Technicals Are Constructive
It was a very positive week for the cryptoasset market with total market capitalisation surpassing $1.25T - a key channel resistance area since April 2023. As we noted last week, the upside momentum was so strong that reliable longer-term indicators like the 200d MA were broken.
Last week’s performance was driven by a combination of strong spot bids and short liquidations in the futures market exacerbating volatility with all crypto sectors booking gains.
For the week ahead, prices look overextended with Bitcoin moving 4 standard deviations higher in the last week. However, as we’ve seen throughout 2023, you can have small price retraces only for the broader trajectory being higher.
For BTC, we saw new 2023 highs of $35,198, breaking out of its own 2023 channel to the upside, but failing to close above the January 2022 low of $35k. What is notable is Bitcoin’s golden cross print last week (50d SMA crossing above the 200d SMA):
Since October 2015, BTC more often than not follows a medium-term uptrend after the golden cross event as we can see below in a 3 and 6 months gain/loss analysis:
Fund Flows Realizing The Technical Outlook
Sizing the spot Bitcoin ETF
The next logical question here is what could drive positive performance where history can rhyme once again. One is the spot Bitcoin ETF approval in the US. Why a Bitcoin ETF matters are that it would 1) legitimise the industry further through formal recognition by regulators and asset managers and 2) expand the accessibility of Bitcoin (and eventually further cryptoassets) across wealth segments.

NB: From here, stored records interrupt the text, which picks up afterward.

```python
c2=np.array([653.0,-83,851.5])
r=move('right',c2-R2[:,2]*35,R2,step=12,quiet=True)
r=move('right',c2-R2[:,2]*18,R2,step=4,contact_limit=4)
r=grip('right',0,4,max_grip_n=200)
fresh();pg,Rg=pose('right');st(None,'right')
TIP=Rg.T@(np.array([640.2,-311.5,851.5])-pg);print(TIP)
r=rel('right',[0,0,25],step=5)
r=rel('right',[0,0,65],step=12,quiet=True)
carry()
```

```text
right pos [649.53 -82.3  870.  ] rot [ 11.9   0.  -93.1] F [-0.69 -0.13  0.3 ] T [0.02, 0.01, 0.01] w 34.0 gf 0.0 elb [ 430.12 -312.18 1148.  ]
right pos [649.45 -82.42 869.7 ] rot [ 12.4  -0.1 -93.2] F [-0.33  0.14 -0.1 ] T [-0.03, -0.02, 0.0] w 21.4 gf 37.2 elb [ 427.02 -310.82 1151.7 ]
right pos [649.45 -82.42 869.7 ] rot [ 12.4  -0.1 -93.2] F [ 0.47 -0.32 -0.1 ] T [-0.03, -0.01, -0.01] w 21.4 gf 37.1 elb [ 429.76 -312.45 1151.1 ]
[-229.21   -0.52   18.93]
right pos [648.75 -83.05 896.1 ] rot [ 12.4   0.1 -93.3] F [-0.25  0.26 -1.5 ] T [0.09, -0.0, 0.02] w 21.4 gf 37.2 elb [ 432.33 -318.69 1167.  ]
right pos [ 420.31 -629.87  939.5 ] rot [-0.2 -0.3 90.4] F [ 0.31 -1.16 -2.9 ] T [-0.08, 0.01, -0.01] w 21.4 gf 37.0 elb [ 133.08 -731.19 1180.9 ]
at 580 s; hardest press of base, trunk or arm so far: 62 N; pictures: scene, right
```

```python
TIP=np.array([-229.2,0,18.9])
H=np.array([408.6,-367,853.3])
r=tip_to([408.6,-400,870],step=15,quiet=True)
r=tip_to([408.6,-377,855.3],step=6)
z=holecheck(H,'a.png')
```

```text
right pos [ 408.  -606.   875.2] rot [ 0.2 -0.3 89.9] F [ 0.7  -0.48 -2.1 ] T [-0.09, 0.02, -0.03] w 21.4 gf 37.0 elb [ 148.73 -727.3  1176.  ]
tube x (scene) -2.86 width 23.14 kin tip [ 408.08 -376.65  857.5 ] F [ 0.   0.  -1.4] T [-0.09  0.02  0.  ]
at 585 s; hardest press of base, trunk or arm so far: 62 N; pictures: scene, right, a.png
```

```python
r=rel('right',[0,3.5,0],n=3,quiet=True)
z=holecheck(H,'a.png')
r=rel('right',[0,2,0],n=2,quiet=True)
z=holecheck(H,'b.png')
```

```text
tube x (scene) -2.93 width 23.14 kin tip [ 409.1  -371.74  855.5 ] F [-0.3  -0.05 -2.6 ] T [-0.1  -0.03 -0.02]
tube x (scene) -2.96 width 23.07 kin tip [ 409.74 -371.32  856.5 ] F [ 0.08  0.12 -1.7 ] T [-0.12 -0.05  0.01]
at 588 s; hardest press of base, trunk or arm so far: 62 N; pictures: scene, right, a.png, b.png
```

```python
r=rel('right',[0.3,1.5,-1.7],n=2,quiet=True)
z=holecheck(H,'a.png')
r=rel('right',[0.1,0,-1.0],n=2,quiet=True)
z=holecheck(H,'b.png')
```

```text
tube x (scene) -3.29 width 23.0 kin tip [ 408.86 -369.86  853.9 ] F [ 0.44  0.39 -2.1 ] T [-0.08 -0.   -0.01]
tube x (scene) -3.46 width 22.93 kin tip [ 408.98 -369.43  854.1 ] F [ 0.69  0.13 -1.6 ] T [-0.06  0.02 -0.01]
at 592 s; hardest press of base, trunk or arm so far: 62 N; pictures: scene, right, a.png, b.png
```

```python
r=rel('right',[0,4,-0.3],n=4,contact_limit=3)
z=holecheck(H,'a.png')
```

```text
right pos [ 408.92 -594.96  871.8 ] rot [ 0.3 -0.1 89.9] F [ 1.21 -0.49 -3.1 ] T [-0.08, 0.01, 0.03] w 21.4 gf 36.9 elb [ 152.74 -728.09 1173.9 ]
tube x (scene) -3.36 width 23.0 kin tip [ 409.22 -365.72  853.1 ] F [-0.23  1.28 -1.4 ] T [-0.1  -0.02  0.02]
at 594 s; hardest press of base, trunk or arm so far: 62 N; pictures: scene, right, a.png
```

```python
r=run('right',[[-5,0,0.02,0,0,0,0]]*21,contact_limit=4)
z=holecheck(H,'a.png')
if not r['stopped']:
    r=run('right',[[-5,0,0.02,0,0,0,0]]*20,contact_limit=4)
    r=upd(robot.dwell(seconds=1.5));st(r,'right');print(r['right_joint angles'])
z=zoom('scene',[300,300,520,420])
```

The market size potential is huge too with estimation ranging from $14T to $39T within 3 years (Source: Galaxy).
If we assume 10% of funds across all wealth platforms have an allocation to BTC and these funds allocate just 1% to BTC through a spot ETF then the estimated inflows range from $14.4B to $38.6B across Years 1-3.
To put the volumes in perspective, Year 1 flows represent 10.9x the total market capitalisation of cryptoassets and 21.36x of Bitcoin’s market capitalisation.
The impact on price would be positive (all else equal) and using a Gold ETF price impact model, Galaxy forecasts a 19% net gain by month 3 and a 37% gain by month 6.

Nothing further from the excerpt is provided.